REPUBLIKA.CO.ID, JAKARTA -- Dua obat antimalaria, hidroksiklorokuin dan klorokuin, disebut-sebut sebagai solusi potensial dalam perang melawan Covid-19. Meski demikian, para peneliti memperingatkan bahwa obat-obatan itu bisa berakibat fatal bila digunakan bersama obat antidiabetes.
Studi terbaru itu digagas oleh tim periset dari Universitas Johns Hopkins, Weill Cornell Medicine, Institut Riset Kanker Ludwig, dan Pusat Kanker MD Anderson Universitas Texas. Hasil riset sudah dipublikasikan secara daring pada laman BioRxiv.
Para peneliti melakukan eksperimen terhadap sejumlah tikus. Sebanyak 30 sampai 40 persen tikus ternyata tidak bertahan hidup saat diobati dengan kombinasi hidroksiklorokuin (HCQ) atau klorokuin (CQ) bersama dengan obat diabetes metformin.

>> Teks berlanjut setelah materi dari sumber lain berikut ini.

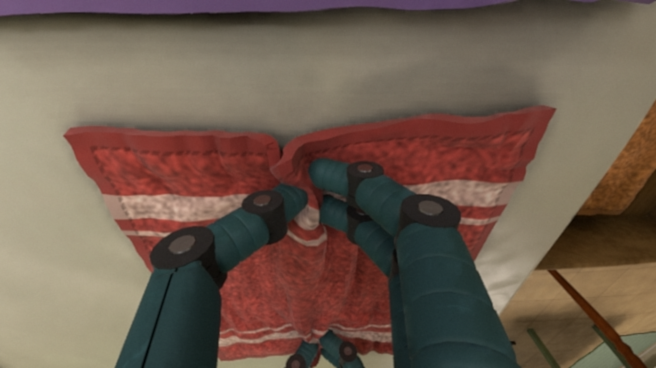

Sebaliknya, tidak ada catatan kematian pada kelompok tikus dengan pengobatan tunggal. Meskipun tidak ada penelitian yang dilakukan terhadap manusia, studi menggunakan tikus bisa menjadi peringatan serius akan potensi toksisitas klinis kombinasi tersebut.
Menurut peneliti, laporan HCQ dan CQ yang memiliki aktivitas anti-Covid-19 bisa mengarah pada penyalahgunaan. Sementara itu, Badan Pengawas Obat dan Makanan AS (FDA) telah mengajukan penggunaan otoritas penggunaan darurat (EUA) untuk obat tersebut.

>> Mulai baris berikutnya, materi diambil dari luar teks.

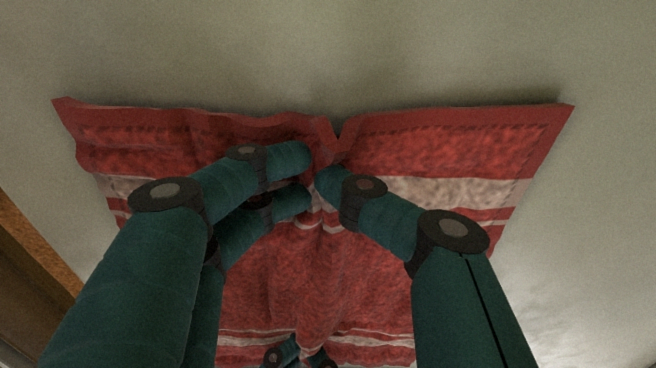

"Kami berharap laporan kami akan membantu untuk merangsang kewaspadaan farmakovigi dan pemantauan reaksi obat yang merugikan dari penggunaan CQ atau HCQ, terutama dalam kombinasi dengan metformin," ujar para penulis, dikutip dari laman Times Now News.

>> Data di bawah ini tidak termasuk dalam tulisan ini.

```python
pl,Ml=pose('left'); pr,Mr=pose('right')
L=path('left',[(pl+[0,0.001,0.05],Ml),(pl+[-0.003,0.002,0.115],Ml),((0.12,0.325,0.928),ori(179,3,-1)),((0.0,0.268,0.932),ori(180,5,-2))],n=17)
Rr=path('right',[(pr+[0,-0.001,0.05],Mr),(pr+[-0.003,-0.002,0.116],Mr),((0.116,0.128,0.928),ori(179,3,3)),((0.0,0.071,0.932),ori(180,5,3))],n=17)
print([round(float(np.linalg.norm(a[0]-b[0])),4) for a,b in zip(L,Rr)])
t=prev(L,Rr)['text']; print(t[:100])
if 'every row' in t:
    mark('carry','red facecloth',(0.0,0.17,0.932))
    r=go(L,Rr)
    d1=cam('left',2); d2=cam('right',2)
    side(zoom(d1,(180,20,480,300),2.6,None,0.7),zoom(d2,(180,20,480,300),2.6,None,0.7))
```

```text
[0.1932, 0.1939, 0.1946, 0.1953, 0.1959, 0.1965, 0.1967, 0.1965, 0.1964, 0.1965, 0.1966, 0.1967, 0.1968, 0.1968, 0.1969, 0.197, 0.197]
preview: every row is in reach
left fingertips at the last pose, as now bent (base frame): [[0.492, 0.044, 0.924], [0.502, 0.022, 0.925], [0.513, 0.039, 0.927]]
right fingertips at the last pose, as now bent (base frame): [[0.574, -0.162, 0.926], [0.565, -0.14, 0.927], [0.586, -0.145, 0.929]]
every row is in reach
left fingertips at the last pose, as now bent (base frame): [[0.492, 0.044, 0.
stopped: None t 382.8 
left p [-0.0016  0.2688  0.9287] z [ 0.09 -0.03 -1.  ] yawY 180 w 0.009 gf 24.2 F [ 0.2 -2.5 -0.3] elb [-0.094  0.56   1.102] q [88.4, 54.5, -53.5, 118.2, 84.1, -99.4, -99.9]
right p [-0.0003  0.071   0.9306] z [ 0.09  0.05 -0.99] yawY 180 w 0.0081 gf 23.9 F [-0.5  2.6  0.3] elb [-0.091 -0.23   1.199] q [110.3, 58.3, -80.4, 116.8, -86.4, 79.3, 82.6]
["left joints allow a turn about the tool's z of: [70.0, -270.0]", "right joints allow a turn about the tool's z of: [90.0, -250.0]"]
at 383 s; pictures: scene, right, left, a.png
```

Baik hidroksiklorokuin maupun klorokuin digunakan untuk mengobati malaria dan kondisi autoimun seperti rheumatoid arthritis dan lupus. Beberapa uji klinis yang menjanjikan sedang berlangsung untuk pengobatan beberapa jenis kanker.
Ahli jantung AS memperingatkan pula risiko penggunaan kombinasi obat malaria-antibiotik (hydroxychloroquine dan azithromycin). Pemberian obat pada pasien yang sudah berisiko atau sakit kritis dapat meningkatkan risiko irama jantung abnormal yang berbahaya.